OPINION OF THE COURT
Per Curiam.
Petitioners commenced this proceeding to recover the [377]*377sum of $26,000, allegedly the balance due on an agreement pursuant to which petitioners organized and planned a solid waste facility—a resource recovery center and landfill operation. The petitioners’ involvement in the project grew out of discussions, in February, 1975, among petitioner Stephen A. Estrin, who was then employed as a planning consultant of the County of Putnam; Frank Barbarita, the county’s Civil Defense Director; and Thomas Bergin, a member of the County Board of Supervisors. Bergin explained that the project was required because the State Department of Environmental Conservation (DEC) had ordered the county to shut its dump by March 31,1975. Estrin indicated that he—along with two licensed professional engineers (whose firms are also petitioners herein) organized in a consortium—would perform the work for the sum of $65,000. The figure was based on the petitioners’ estimate of the value of their work, and was not grounded on a specific estimate of the time or materials necessary for completion of the project. Bergin, ostensibly acting on behalf of the Board of Supervisors, agreed, and urged Estrin to proceed.
The joint venture drew up the plans and presented them to DEC on March 24, 1975. The following day, the petitioners prepared a voucher requesting payment in the amount of $65,000, and submitted it to the Board of Supervisors.
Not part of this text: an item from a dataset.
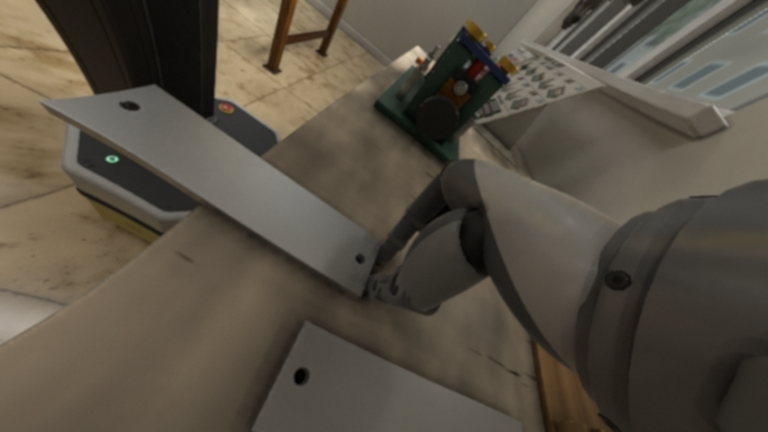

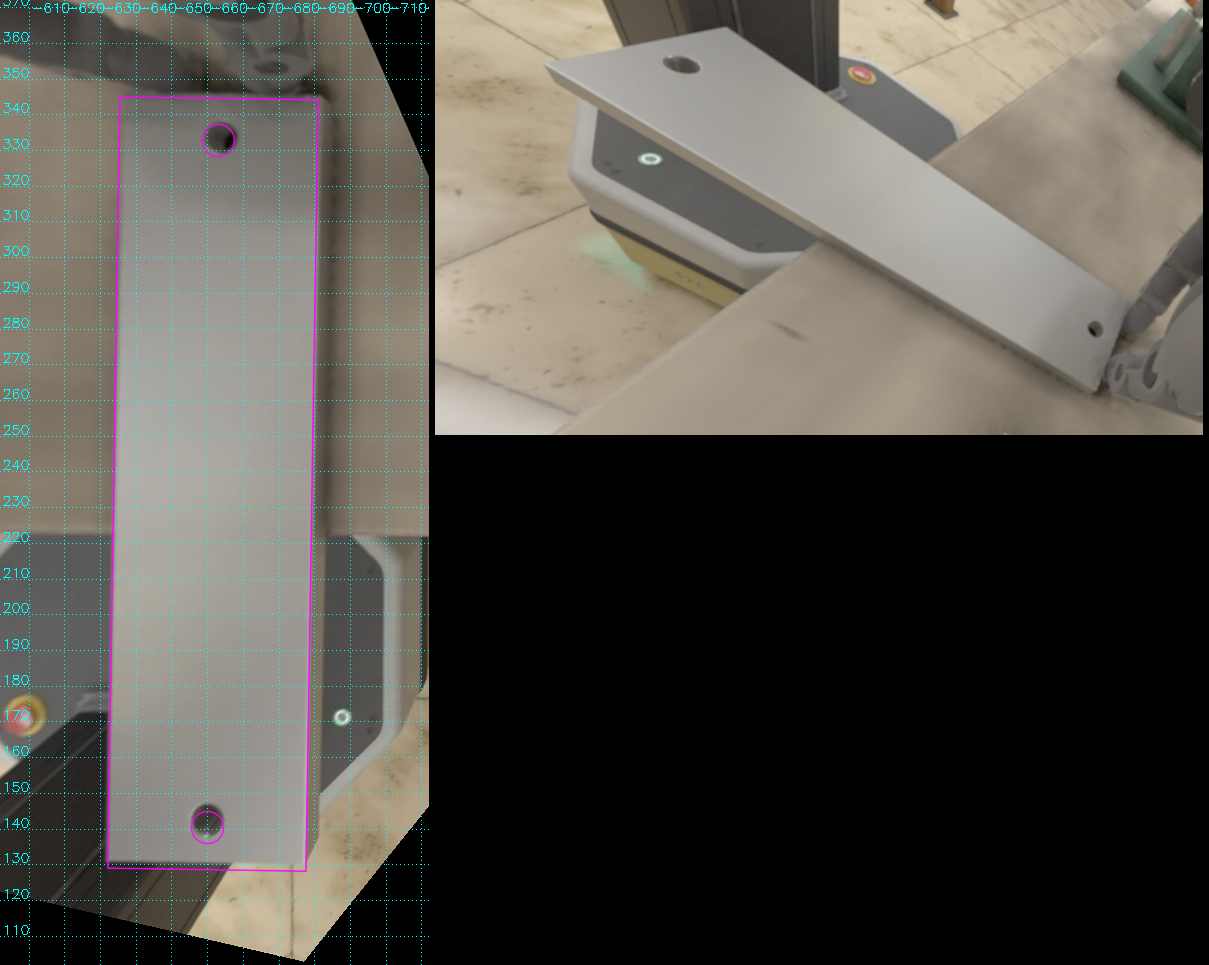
The board passed a unanimous resolution declaring that an emergency existed with respect “to handling of solid waste matter in the County of Putnam” and, by a further resolution, resolved that the county enter into an agreement “with the engineering firm of a consortium of Eberlin & Eberlin for the completion of the necessary engineering documents and * * * test borings to comply with the D.E.C. requirements for approval to operate and construct a Solid Waste Management Facility, for Putnam County, for a period of 90 days, and also with intent to enter into negotiations for design of Phase II * * * to commence operation April 1st, 1975 at a sum not to exceed $65,000.00.” On or about March 27,1975, the DEC granted the facility a temporary (90-day) approval.
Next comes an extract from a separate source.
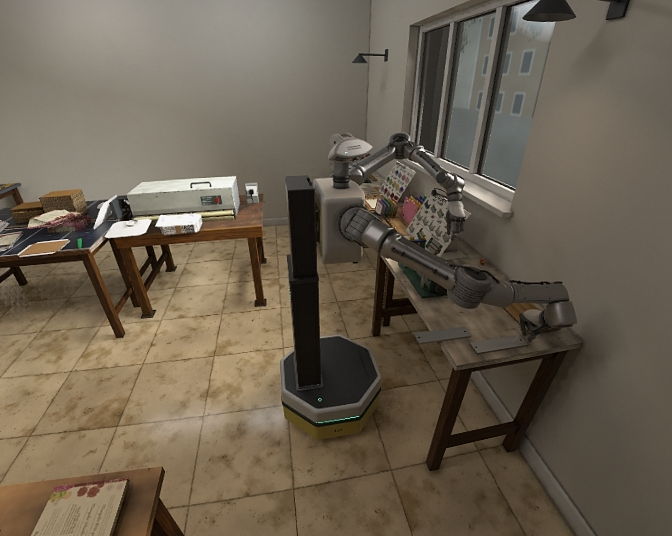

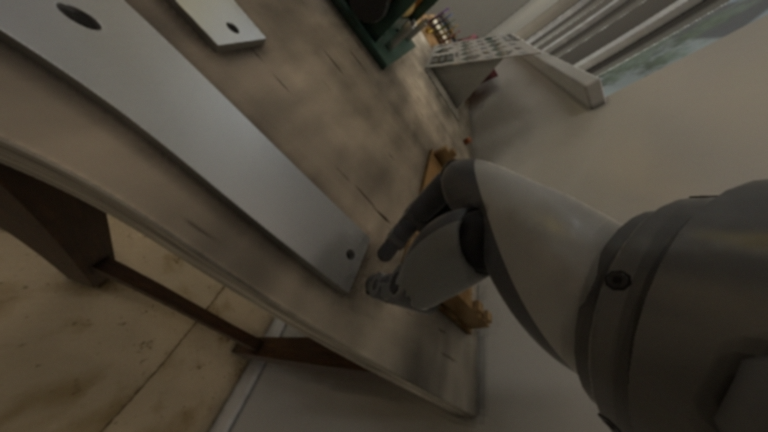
No payment was received by petitioners pursuant to the March 25, 1975 resolution. However, a further resolution, [378]*378dated April 25, 1975, authorized the County Treasurer “to transfer the sum of $39,000.00 from the * * * Account Provisions for Capital Projects into * * * [the] Sanitary Landfill and Resource Recovery Program and * * * resolved that the sum of $39,000.00 be paid to Eberlin-Eder-Estrin (which is a consortium of Eberlin & Eberlin). The sum of $39,000.00 being 60% of the original voucher submitted in the amount of $65,000.00.”
On May 30, 1975 petitioners submitted a voucher for the payment of the balance of $26,000. Some time thereafter, at the request of the clerk of the Board of Supervisors, Estrin submitted a three-page breakdown of the work performed. The breakdown indicated that the professionals involved in the project had worked a total of 1,806 hours on the project. Billing at a rate of $12 per hour, multiplied by a factor of three as compensation for overhead, Estrin’s breakdown indicated that the value of the work performed was $65,000. On December 2, the board, by a 4 to 1 vote, “resolved that the balance due Stephen A. Estrin, Inc., from the [$65,000] bill be paid at this time subject to the Court Order filed against paying any bills with respect to the proposed resource recovery water and sanitary landfill operation.” The order staying payment was lifted, but Estrin was not paid. The County Treasurer took the position that he lacked authority to pay petitioners additional moneys, since the board had not authorized payment of a specific amount and the petitioners’ claim had not been audited.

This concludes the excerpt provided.